A few articles in this weeks Papyrus

Caitlin suckered my into coming up to the office, and then I was conned into writing a few articles. The first one is a review of one of Greenville local restaurants: La Hacienda Jalisco

This Ranch-styled restaurante serves up the finest traditional mexican cuisine this side of Juarez. You’ll feel like Clint Eastwood in “Two Mules for Sister Sara” with your ten-gallon hat and spurs (traditional garb not required.) Try the Burrito Ranchero, or the Chori Pollo (pronounced “Poe-Yo” you gringo!) and you’ll be begging for a siesta before you finish your chips!
La Hacienda Jalisco’s atmosphere is Mexico like you’ve never seen it: with a cobblestone carpet (that is a carpet with the appearance of granite!) Do you habla espanol?
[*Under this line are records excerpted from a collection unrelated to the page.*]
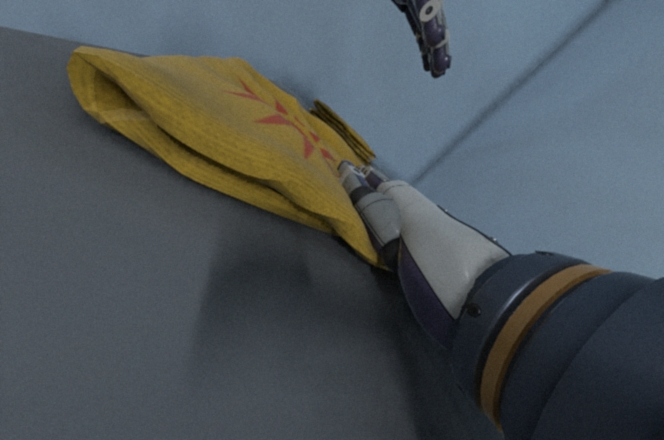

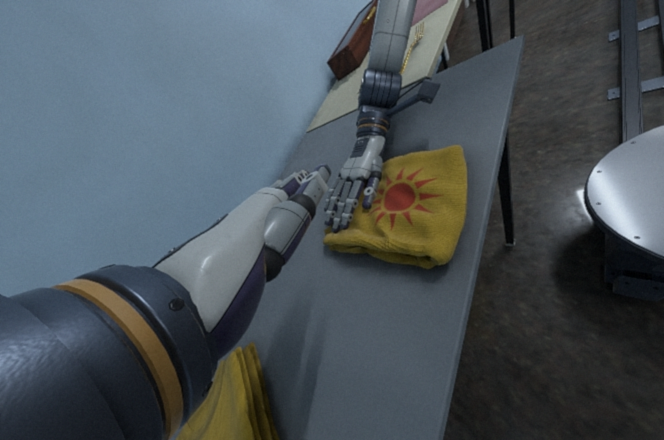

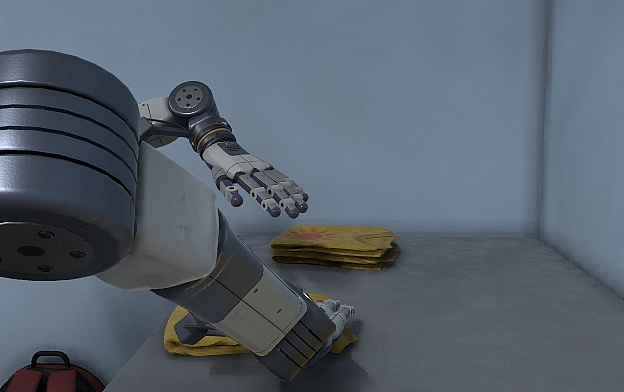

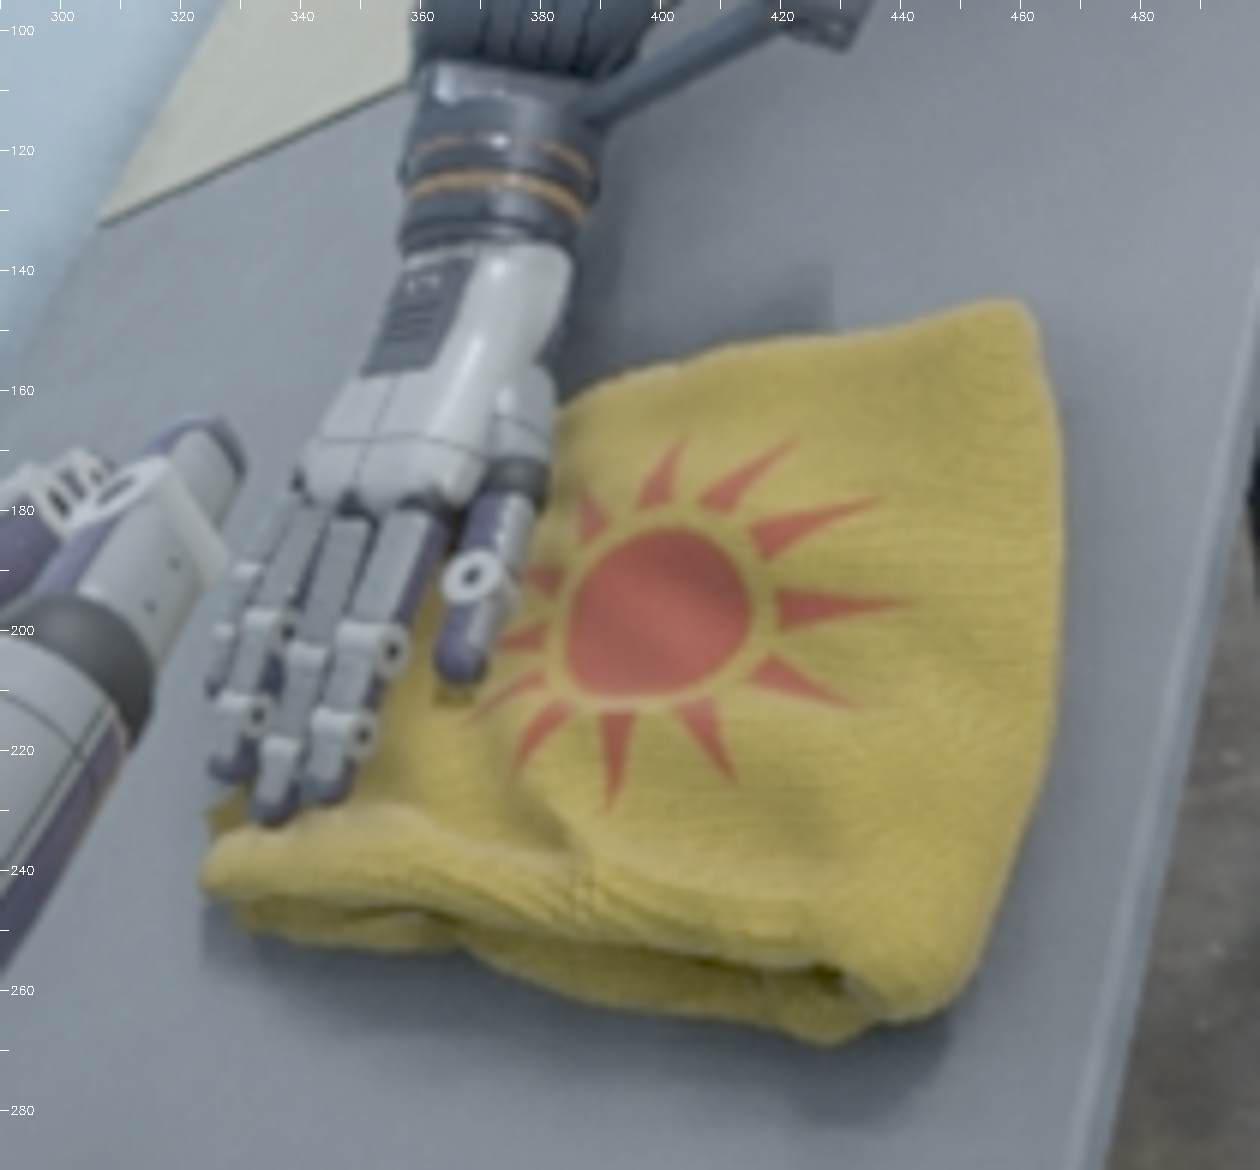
Try ordering your meal in Spanish to enrich your cross-cultural experience as the staff is fluent in the language of our neighbors to the south. Don’t like to wait? ¡No problemo! The Hacienda employs Speedy Gonzales, so your food is served fast.
What are you waiting for amigo? Get your trasero in gear and head over to the best mexican place in Greenville for a meal that is muy bueno.

I also wrote a news article about Google’s latest amazing and free product: Chrome.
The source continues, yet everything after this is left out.